Век Екатерины - Казовский Михаил Григорьевич
Шрифт:
Интервал:
Закладка:
— Ладно, твоя взяла. Не поеду, значит. Но не думай, что я оставил мысль послужить Отечеству на поле брани.
Усмехнувшись, графиня Строганова сказала:
— Ах, Попо, Попо, ты совсем мальчишка. Бредишь мифами о военной славе. Успокойся, милый. Слава дипломата, к коей стремится Гриша, много, много краше. Или слава благотворителя — твоего отца. Или слава зодчего — Воронихина. А гордиться тем, что убил в баталии прорву народа, это грех. Это от лукавого.
— Ты не понимаешь.
— Ну, конечно, разве нам понять, мирным женам!

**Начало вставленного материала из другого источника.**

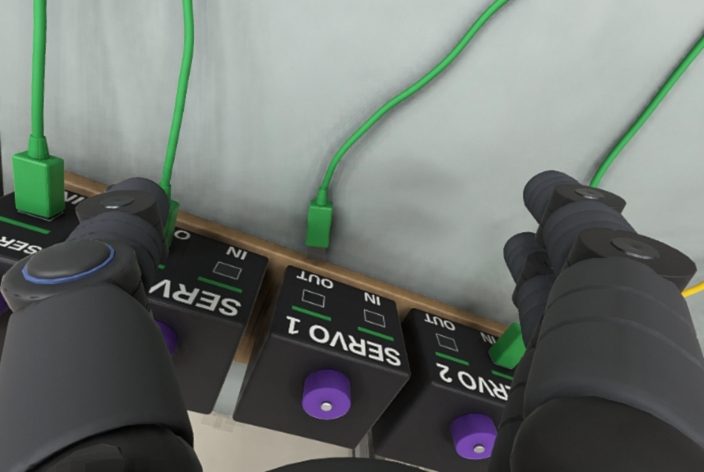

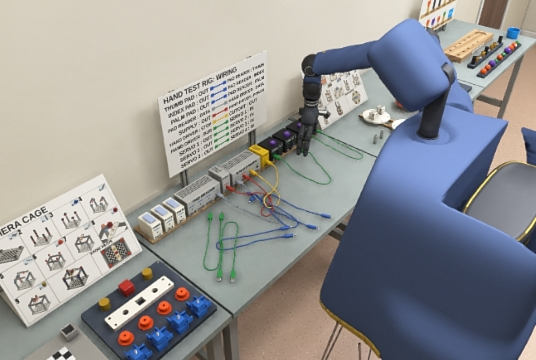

Мирная жена оказалась права: итальянские триумфы Суворова обернулись пирровой победой — отступая за Альпы, полководец потерял больше половины своей армии. И, попав в опалу, заболев, скончался вскоре после своего возвращения в Петербург. Так что Софья фактически спасла мужа от почти неминуемой гибели.
И второй раз спасла — в 1801 году. Обратила внимание на его предельную озабоченность в последние дни, отрешенность от нее и детей, и поэтому задала вопрос:
— Что-нибудь случилось, Попо?
— Отчего ты решила? — Он изобразил удивление.
— Ходишь, будто в воду опущенный, думы одолевают, видно. Интересно, о чем?
— О России, душенька, токмо о России.
— Поделись, откройся.
— Не могу, секрет.
— Мне казалось, ты мне доверяешь.
— Доверяю полностью. — Он потерся щекой о ее висок. — Даже батюшке на исповеди я не говорю больше, чем тебе.
— А тогда отчего сомнения?
Молодой граф замешкался, все-таки не решаясь произнести. Но потом вздохнул:
— Так и быть, скажу… Только, Софьюшка, обещай мне: никому ни слова, ни полслова, ладно?
— Да избави Бог! — осенила себя крестом.
— Тут намедни, в вихре бала в недостроенном Михайловском дворце… император… вроде бы шутя ко мне обратился: «А скажи мне, Строганов, ты ведь знаешь о заговоре против меня?» Я опешил, говорю: «Да клянусь Богом, ваше величество, что ни сном ни духом!» — «Ой ли? — спрашивает опять и заглядывает в глаза; а потом смеется: — Полно, — говорит, — верю, верю. Но коль скоро если что узнаешь, то доложишь мне точно?» — «Непременно, ваше величество. Слово дворянина».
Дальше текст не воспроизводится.